Cyber Security – Business

Practical protection for teams of 1–50. We start with quick wins that stop common attacks, then help you grow into recognised baselines like Cyber Essentials and align with ISO/IEC 27001 when you’re ready.

What we deliver

  • Baseline hardening and Cyber Essentials prep — gap check, remediation plan, evidence pack. See Cyber Essentials.
  • Secure configuration and updates — laptops, mobiles, servers; multi-factor authentication where practical. Based on the NCSC Small Business Guide.
  • Backups and recovery drills — offline or immutable copy, quarterly test restores, clear recovery objectives in plain English.
  • Email and domain security — phishing training; SPF, DKIM and DMARC roadmap.
  • Access control and admin lock-down — least privilege, separate admin accounts, joiners-movers-leavers.
  • Incident basics — first-hour checklist, isolation steps, reporting route to Action Fraud.
  • Policy starter pack — acceptable use, password/MFA, update policy, backups, BYOD.
  • Standards alignment — map your controls to ISO/IEC 27001 so you can formalise later.

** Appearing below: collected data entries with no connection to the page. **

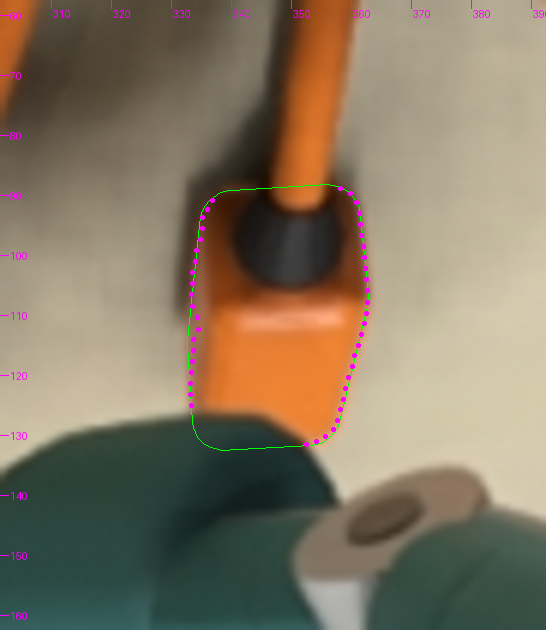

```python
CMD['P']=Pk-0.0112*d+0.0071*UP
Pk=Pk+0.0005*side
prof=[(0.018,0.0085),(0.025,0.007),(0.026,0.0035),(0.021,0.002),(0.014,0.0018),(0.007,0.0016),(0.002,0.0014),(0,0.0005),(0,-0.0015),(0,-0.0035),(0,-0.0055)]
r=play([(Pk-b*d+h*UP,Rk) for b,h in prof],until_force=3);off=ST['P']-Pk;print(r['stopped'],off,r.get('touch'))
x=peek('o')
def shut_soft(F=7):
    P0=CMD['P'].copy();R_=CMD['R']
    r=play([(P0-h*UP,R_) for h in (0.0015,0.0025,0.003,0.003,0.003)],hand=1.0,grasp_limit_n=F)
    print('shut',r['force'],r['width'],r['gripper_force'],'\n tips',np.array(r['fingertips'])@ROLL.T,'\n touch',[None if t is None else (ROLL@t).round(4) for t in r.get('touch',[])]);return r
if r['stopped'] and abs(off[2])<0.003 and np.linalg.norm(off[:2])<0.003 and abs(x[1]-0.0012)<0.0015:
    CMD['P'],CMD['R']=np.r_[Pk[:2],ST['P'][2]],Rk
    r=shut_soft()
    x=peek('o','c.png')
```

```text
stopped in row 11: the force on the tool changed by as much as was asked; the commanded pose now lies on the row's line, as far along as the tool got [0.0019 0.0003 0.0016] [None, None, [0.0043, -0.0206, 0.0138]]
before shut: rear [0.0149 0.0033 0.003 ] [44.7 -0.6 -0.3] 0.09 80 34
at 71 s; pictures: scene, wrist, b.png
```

Top tips for small businesses (start here)

  1. Enable multi-factor authentication on email, Microsoft/Google, finance tools, cloud admin and VPN.
  2. Automate updates for operating systems, browsers, apps and device firmware (including routers).
  3. Back up and test restores — keep one offline or immutable copy; do a real restore every quarter.
  4. Harden email — phishing filter, clear “report suspicious” route, short refresher training.
  5. Protect your domain — set up SPF, DKIM and DMARC (start with monitoring, then enforce).
  6. Use least privilege — remove shared logins; separate admin accounts; quarterly access reviews.
  7. Endpoint protection — reputable security software, disk encryption, firewall on, screen-lock policy.
  8. Secure configurations — change defaults; close unused ports/services; disable legacy protocols.
  9. Remote work safely — SSO plus MFA; avoid exposing remote desktop to the internet; approved devices only.
  10. Supplier and service resilience — record critical suppliers, contacts and workarounds if one is down.
  11. Logging and monitoring — keep basic auth/admin/email logs; review alerts for high-risk events.
  12. Vulnerability scanning — scan public-facing services; fix high/critical issues promptly.
  13. Document essentials — short policies people will actually follow.

Typical outcomes in 30–60 days

  • MFA rolled out; updates automated; backups verified with a successful test restore.
  • Phishing brief completed; DMARC monitoring in place.
  • Cyber Essentials application ready or submitted.

Grow your maturity when you’re ready

Cyber Essentials path

  • Scope and gap-check against the five controls.
  • Remediation with evidence capture.
  • Submission support and upkeep.

About Cyber Essentials

ISO/IEC 27001 alignment

  • Lightweight risk register and asset list.
  • Annex A control mapping scaled for small teams.
  • Readiness plan if certification becomes a goal.

About ISO/IEC 27001

If something goes wrong

  • Isolate the affected device or account; change passwords and enable MFA.
  • Preserve basic evidence (timestamps, user, screenshots) before wiping devices.
  • Restore from known-good backups; prioritise critical services first.
  • Report fraud or cybercrime to Action Fraud (0300 123 2040).
  • Follow NCSC response and recovery guidance.